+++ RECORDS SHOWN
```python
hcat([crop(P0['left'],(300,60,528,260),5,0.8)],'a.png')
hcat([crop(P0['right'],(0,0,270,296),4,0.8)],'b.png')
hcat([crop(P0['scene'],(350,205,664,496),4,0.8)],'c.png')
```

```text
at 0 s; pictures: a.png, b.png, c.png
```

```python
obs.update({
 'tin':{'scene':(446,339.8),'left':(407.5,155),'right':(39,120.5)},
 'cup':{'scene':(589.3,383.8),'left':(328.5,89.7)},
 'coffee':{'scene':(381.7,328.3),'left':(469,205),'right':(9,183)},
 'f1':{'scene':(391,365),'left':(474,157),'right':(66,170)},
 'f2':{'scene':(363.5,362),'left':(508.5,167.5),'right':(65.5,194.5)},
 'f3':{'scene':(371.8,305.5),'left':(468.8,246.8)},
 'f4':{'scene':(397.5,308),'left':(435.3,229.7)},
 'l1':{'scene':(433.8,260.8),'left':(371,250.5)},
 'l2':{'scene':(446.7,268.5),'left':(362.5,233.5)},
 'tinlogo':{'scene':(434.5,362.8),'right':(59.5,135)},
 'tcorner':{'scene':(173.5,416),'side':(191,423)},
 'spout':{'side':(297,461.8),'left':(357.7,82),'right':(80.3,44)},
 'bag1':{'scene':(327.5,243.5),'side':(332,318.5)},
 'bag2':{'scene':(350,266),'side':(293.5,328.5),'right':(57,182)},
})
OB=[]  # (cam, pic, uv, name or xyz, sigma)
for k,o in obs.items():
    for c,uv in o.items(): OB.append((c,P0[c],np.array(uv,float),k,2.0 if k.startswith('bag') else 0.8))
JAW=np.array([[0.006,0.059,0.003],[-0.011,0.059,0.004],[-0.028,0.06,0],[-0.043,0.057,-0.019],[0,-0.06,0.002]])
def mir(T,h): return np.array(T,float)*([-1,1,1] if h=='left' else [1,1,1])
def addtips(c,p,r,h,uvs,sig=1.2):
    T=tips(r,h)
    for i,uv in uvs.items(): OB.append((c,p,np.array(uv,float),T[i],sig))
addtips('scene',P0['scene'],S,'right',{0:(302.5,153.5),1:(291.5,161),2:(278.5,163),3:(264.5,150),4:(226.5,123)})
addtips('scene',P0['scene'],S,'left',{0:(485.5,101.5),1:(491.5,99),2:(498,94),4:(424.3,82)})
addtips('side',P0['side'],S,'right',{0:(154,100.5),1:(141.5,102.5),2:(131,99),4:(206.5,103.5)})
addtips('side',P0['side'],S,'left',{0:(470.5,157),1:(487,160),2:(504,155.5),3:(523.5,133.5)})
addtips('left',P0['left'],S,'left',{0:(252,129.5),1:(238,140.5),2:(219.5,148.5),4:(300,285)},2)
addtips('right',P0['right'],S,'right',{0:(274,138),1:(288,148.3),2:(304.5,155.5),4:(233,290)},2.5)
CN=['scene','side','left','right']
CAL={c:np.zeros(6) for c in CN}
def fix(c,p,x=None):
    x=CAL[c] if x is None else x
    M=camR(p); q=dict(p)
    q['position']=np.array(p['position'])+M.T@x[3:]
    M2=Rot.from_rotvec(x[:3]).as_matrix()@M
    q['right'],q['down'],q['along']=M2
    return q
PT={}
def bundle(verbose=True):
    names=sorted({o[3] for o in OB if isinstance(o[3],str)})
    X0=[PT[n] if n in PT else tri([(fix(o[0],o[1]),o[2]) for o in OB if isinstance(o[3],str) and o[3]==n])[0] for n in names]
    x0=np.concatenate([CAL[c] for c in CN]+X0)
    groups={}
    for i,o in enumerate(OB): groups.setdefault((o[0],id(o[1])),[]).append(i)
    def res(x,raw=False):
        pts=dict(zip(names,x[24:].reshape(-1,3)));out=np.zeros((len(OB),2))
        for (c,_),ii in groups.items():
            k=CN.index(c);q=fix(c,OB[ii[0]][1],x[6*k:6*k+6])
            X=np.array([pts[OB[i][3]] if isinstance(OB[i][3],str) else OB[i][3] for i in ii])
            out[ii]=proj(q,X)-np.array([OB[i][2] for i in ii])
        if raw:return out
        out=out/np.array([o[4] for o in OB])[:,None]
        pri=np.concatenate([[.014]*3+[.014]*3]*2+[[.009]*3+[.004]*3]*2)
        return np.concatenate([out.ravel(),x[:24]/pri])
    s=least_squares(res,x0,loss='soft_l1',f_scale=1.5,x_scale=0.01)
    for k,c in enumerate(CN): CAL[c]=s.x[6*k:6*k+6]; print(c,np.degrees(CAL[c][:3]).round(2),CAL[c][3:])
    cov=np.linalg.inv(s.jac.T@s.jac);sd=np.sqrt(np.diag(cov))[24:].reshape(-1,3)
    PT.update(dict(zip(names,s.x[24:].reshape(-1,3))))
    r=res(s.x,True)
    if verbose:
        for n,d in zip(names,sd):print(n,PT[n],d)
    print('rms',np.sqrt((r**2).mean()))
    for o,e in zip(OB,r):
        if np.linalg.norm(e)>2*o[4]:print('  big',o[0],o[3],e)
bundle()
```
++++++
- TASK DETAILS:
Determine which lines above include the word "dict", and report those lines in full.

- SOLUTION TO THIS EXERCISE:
    M=camR(p); q=dict(p)
        pts=dict(zip(names,x[24:].reshape(-1,3)));out=np.zeros((len(OB),2))
    PT.update(dict(zip(names,s.x[24:].reshape(-1,3))))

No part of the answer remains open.